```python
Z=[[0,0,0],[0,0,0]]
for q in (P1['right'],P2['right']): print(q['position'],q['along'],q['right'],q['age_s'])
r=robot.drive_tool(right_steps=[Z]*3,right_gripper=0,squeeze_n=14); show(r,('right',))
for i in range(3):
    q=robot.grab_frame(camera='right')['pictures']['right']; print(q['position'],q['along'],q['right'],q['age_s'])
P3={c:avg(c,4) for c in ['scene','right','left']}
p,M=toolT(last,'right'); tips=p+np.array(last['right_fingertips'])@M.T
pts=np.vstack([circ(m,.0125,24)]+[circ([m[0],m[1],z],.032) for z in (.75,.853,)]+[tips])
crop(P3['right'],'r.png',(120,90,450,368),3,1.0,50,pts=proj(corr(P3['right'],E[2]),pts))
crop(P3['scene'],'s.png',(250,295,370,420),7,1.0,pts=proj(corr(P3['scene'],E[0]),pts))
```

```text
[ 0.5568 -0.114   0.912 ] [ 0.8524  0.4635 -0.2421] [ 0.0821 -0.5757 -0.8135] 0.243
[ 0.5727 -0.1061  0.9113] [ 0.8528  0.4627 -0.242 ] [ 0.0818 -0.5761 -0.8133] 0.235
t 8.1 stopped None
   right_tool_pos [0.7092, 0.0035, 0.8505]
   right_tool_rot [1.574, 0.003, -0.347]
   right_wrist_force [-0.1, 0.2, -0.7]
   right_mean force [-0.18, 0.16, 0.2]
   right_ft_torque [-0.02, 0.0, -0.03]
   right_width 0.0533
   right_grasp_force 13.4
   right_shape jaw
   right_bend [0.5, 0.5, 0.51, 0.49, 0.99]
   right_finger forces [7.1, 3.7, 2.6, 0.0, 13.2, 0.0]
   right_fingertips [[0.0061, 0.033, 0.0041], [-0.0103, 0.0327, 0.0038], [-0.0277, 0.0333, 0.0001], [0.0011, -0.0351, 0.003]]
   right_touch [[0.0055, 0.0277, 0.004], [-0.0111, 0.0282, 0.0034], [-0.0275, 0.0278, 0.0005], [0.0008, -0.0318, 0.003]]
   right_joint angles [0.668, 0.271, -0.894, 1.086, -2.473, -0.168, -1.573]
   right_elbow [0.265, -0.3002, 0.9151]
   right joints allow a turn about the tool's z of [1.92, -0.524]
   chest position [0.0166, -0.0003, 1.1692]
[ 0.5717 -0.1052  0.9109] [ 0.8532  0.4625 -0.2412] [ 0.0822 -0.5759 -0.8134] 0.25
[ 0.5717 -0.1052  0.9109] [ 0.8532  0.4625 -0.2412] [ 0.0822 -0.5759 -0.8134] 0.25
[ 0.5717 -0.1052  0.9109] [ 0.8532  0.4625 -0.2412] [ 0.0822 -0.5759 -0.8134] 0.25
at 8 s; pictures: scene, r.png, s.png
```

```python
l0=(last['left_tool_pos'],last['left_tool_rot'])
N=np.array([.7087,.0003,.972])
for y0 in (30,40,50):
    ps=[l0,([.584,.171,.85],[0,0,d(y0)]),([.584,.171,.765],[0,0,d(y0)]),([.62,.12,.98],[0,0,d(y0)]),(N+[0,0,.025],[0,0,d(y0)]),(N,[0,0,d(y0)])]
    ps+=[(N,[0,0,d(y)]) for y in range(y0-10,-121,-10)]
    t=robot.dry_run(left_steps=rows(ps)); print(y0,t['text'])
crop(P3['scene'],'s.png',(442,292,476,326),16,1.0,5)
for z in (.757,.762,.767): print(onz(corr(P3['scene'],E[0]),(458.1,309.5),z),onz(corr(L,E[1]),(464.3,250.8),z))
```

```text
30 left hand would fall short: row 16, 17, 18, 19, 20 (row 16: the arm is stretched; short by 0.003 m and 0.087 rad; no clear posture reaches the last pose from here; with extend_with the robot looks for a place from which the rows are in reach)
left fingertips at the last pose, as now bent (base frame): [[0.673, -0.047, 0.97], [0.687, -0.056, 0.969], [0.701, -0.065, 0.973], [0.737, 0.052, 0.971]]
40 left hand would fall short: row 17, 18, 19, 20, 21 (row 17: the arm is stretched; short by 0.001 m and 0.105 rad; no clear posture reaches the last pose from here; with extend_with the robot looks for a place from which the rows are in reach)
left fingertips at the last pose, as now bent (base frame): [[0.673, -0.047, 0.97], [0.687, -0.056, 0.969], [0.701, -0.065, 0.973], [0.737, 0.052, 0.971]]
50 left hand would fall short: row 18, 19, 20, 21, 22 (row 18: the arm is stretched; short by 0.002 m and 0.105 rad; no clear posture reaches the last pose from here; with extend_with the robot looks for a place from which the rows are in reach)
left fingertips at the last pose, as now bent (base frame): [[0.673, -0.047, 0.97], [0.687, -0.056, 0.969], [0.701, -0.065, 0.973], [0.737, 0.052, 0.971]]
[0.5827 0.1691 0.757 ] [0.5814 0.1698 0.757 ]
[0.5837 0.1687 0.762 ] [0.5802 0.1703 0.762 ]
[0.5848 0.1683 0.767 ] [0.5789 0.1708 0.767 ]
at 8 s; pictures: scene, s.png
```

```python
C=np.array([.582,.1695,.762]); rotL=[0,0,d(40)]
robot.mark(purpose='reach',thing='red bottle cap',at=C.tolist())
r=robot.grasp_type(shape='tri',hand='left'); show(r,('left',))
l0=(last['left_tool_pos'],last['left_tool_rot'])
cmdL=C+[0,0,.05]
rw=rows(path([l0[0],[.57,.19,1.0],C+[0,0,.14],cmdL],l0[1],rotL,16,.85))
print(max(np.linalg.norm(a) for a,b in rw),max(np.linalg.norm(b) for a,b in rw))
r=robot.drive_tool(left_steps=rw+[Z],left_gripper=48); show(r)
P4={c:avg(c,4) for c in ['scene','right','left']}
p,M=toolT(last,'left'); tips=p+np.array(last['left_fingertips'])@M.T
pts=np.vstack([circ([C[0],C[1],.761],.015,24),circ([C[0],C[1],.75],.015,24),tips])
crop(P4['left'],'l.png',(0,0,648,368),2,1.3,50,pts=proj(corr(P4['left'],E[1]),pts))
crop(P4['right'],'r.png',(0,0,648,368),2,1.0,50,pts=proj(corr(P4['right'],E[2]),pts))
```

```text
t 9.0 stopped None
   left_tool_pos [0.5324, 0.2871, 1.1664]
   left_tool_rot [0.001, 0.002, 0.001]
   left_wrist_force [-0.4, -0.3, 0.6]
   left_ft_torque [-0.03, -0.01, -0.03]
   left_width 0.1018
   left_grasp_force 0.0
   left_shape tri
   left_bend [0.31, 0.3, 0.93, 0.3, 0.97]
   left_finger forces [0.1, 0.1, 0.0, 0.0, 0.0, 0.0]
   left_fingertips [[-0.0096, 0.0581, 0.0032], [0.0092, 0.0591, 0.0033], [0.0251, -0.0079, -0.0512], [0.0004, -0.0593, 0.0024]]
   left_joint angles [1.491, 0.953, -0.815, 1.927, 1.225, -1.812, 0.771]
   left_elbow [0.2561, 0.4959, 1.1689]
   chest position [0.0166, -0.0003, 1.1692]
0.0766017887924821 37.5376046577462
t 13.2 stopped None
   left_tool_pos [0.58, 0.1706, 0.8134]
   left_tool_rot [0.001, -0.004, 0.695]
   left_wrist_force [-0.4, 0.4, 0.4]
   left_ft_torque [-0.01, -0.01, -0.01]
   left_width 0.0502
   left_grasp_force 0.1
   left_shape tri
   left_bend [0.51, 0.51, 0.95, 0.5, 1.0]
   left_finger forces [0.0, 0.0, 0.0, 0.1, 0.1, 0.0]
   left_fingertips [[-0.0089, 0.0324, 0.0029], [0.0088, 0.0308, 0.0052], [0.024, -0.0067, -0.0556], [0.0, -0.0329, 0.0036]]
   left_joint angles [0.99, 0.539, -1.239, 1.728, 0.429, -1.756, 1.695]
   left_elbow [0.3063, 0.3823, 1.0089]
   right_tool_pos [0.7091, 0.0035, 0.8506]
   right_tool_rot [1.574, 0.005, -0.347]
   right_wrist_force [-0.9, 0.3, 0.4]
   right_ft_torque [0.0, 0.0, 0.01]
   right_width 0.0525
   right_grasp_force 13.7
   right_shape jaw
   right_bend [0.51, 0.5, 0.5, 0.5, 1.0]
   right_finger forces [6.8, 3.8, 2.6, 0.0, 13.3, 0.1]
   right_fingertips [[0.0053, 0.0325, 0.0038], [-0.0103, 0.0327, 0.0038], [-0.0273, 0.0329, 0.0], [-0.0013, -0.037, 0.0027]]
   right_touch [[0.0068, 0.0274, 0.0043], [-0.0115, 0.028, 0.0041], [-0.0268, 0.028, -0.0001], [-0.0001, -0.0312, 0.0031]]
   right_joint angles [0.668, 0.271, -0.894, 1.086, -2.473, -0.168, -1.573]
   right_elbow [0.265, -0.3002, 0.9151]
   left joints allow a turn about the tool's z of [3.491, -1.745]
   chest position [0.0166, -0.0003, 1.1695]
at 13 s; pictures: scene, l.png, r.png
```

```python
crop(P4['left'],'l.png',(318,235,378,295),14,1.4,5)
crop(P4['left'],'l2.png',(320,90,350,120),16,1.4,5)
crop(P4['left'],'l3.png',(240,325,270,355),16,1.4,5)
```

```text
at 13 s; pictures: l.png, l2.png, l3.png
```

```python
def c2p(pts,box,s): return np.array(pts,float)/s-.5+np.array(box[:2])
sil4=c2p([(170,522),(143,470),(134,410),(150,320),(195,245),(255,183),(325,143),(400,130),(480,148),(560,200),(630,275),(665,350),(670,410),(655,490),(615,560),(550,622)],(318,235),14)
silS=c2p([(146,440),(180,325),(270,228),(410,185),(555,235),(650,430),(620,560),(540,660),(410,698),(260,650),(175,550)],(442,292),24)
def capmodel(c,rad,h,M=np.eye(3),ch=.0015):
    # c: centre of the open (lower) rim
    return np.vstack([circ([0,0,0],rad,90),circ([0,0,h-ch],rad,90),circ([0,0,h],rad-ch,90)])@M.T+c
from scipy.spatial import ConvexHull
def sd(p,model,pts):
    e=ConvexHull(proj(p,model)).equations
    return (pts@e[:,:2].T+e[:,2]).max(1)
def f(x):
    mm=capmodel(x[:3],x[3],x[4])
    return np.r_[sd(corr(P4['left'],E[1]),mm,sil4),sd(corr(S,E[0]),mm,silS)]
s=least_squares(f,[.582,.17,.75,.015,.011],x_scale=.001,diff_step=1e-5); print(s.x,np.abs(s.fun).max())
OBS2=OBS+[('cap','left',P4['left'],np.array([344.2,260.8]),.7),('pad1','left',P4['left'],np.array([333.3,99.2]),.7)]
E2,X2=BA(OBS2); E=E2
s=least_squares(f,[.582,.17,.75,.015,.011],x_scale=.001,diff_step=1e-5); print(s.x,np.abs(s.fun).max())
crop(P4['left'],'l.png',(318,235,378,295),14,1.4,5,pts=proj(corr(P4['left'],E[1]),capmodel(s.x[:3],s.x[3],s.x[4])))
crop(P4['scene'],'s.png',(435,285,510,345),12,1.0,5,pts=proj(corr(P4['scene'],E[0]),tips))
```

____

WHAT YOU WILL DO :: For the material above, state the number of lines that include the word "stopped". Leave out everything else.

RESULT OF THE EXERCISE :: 3